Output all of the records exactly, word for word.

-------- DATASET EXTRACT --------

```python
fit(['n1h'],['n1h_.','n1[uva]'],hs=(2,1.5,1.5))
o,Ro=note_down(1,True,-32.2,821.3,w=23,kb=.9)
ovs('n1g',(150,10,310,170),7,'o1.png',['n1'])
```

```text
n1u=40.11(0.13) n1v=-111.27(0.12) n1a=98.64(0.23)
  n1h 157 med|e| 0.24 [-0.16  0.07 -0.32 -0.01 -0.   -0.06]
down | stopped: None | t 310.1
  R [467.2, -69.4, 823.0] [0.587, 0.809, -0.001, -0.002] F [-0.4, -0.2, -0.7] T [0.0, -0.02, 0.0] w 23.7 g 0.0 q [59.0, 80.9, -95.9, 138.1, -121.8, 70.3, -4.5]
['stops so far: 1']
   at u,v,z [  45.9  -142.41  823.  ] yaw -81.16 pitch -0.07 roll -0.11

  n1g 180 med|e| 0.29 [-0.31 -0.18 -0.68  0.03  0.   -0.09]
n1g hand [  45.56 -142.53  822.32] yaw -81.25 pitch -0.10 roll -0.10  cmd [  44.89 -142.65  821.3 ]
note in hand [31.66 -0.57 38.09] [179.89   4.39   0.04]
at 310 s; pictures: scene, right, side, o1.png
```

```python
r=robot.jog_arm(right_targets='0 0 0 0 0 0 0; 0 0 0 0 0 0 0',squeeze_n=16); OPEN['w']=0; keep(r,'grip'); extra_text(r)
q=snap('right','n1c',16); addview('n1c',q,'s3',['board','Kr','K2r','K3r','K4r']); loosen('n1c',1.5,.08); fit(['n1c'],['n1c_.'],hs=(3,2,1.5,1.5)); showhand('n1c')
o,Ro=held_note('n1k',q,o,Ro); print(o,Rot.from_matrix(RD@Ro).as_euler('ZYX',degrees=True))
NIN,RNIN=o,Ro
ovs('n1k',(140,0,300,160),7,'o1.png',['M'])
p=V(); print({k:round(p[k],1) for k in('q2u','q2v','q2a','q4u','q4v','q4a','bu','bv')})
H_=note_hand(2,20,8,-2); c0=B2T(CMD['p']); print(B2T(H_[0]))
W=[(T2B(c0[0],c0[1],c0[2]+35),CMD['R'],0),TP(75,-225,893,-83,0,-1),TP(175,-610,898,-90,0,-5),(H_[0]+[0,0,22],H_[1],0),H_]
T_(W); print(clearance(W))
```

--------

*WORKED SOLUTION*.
```python
fit(['n1h'],['n1h_.','n1[uva]'],hs=(2,1.5,1.5))
o,Ro=note_down(1,True,-32.2,821.3,w=23,kb=.9)
ovs('n1g',(150,10,310,170),7,'o1.png',['n1'])
```

```text
n1u=40.11(0.13) n1v=-111.27(0.12) n1a=98.64(0.23)
  n1h 157 med|e| 0.24 [-0.16  0.07 -0.32 -0.01 -0.   -0.06]
down | stopped: None | t 310.1
  R [467.2, -69.4, 823.0] [0.587, 0.809, -0.001, -0.002] F [-0.4, -0.2, -0.7] T [0.0, -0.02, 0.0] w 23.7 g 0.0 q [59.0, 80.9, -95.9, 138.1, -121.8, 70.3, -4.5]
['stops so far: 1']
   at u,v,z [  45.9  -142.41  823.  ] yaw -81.16 pitch -0.07 roll -0.11

  n1g 180 med|e| 0.29 [-0.31 -0.18 -0.68  0.03  0.   -0.09]
n1g hand [  45.56 -142.53  822.32] yaw -81.25 pitch -0.10 roll -0.10  cmd [  44.89 -142.65  821.3 ]
note in hand [31.66 -0.57 38.09] [179.89   4.39   0.04]
at 310 s; pictures: scene, right, side, o1.png
```

```python
r=robot.jog_arm(right_targets='0 0 0 0 0 0 0; 0 0 0 0 0 0 0',squeeze_n=16); OPEN['w']=0; keep(r,'grip'); extra_text(r)
q=snap('right','n1c',16); addview('n1c',q,'s3',['board','Kr','K2r','K3r','K4r']); loosen('n1c',1.5,.08); fit(['n1c'],['n1c_.'],hs=(3,2,1.5,1.5)); showhand('n1c')
o,Ro=held_note('n1k',q,o,Ro); print(o,Rot.from_matrix(RD@Ro).as_euler('ZYX',degrees=True))
NIN,RNIN=o,Ro
ovs('n1k',(140,0,300,160),7,'o1.png',['M'])
p=V(); print({k:round(p[k],1) for k in('q2u','q2v','q2a','q4u','q4v','q4a','bu','bv')})
H_=note_hand(2,20,8,-2); c0=B2T(CMD['p']); print(B2T(H_[0]))
W=[(T2B(c0[0],c0[1],c0[2]+35),CMD['R'],0),TP(75,-225,893,-83,0,-1),TP(175,-610,898,-90,0,-5),(H_[0]+[0,0,22],H_[1],0),H_]
T_(W); print(clearance(W))
```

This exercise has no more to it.